Mostly not, but it starts an interesting thread on how we can enable patients to more easily find providers. Doing so with clinical outcomes and prices attached offers a lot of value.

The Cost of Inaction

The irony is that directories ultimately harm insurance companies too. When patients can't find in-network providers, they might:

  • Delay care until conditions worsen and become more expensive

  • End up in emergency rooms for non-emergency care

  • See out-of-network providers out of desperation

  • Get trapped in costly referral cascades trying to find the right provider

A Path Forward: The CMS Directory Pilot

The good news?

The Centers for CMS recognizes these problems. They've just announced a pilot program in Oklahoma to develop an automated, centralized directory for Qualified Health Plans (QHPs) and providers.

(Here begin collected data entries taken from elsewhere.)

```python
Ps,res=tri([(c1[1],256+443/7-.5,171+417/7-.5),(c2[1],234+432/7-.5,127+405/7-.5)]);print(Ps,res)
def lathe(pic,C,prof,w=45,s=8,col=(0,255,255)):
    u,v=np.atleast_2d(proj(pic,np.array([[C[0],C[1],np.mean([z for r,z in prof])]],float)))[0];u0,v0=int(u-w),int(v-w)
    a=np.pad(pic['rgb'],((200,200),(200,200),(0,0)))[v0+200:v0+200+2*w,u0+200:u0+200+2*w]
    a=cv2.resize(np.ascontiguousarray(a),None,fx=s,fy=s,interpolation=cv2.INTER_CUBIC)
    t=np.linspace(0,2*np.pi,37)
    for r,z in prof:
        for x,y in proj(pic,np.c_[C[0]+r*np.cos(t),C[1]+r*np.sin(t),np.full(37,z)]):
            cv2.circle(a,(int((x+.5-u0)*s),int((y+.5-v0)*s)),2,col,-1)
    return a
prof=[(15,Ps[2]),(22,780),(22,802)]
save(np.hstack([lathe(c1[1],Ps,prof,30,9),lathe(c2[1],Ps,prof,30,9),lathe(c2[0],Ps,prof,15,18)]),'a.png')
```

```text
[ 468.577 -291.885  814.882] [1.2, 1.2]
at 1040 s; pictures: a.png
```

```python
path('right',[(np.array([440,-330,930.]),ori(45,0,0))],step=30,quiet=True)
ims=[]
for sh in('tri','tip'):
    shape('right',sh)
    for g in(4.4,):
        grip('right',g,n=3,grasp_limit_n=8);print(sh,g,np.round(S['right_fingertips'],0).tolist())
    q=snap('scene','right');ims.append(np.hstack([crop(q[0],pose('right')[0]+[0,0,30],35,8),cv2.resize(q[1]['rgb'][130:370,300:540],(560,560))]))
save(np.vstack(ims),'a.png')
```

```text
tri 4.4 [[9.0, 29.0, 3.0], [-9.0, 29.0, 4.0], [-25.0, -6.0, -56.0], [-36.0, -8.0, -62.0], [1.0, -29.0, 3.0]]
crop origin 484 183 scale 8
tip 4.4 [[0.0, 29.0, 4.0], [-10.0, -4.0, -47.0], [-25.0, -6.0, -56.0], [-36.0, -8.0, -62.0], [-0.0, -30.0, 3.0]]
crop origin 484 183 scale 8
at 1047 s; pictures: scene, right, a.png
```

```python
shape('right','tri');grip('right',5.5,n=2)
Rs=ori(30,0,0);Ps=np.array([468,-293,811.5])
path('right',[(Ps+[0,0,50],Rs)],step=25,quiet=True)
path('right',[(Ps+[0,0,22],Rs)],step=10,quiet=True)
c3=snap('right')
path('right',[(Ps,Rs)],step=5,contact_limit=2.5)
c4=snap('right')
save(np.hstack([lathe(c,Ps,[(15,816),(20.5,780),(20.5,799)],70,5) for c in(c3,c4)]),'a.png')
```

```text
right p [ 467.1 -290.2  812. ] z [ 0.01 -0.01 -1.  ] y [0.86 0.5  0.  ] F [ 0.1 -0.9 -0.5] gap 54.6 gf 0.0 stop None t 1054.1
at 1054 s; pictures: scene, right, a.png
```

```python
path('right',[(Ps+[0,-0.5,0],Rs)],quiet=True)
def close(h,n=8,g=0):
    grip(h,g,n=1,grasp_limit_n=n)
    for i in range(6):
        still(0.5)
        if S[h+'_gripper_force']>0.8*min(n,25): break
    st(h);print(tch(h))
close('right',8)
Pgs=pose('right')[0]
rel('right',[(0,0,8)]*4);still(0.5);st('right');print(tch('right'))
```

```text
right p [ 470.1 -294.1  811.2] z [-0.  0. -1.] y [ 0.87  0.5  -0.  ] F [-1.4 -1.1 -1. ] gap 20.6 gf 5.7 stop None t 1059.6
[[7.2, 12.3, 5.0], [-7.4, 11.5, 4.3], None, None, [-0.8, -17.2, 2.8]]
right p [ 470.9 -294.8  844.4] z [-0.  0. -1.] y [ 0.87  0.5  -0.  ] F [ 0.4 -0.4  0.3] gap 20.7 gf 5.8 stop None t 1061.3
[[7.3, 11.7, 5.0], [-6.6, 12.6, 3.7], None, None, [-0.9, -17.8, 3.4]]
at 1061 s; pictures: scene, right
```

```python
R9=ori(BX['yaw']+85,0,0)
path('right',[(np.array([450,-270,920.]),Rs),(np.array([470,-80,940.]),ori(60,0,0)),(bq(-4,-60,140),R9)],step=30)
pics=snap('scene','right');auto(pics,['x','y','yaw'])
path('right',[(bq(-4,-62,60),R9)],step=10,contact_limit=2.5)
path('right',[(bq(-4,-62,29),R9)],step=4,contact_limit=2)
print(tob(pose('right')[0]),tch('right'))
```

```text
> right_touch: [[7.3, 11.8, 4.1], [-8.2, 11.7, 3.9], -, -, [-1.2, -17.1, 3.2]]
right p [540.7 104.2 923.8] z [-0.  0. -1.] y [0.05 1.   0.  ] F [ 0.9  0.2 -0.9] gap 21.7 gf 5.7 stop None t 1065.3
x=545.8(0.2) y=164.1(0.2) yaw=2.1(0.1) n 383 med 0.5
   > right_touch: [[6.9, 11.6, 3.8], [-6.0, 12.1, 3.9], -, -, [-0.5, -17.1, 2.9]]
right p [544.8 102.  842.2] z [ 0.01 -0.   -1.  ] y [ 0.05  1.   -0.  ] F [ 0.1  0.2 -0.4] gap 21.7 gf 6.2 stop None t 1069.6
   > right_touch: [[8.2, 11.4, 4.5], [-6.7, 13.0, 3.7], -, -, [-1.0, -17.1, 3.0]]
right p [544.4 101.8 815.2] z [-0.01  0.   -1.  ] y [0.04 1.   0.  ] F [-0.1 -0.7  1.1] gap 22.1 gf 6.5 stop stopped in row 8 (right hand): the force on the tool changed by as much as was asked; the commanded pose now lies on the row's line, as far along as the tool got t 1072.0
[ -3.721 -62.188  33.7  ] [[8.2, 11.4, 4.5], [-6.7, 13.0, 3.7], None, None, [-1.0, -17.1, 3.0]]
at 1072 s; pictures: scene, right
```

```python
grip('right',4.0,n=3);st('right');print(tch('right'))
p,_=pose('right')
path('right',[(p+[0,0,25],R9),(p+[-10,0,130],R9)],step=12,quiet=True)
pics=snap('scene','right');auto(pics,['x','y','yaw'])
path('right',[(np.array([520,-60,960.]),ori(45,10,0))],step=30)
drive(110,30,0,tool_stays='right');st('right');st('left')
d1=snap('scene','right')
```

This first-of-its-kind initiative aims to:

  • Improve data accuracy

  • Reduce administrative burden on providers and payers

  • Lower costs

  • Support better data exchange

  • Enhance both patient and provider experiences

This pilot could be the first step toward a national directory of healthcare—a centralized database that could finally solve many of our healthcare directory problems.

This shift could pave the way for innovation in combining outcomes data and enhancing price transparency.

Which ultimately should enable more patients to have the power in the healthcare decision-making process.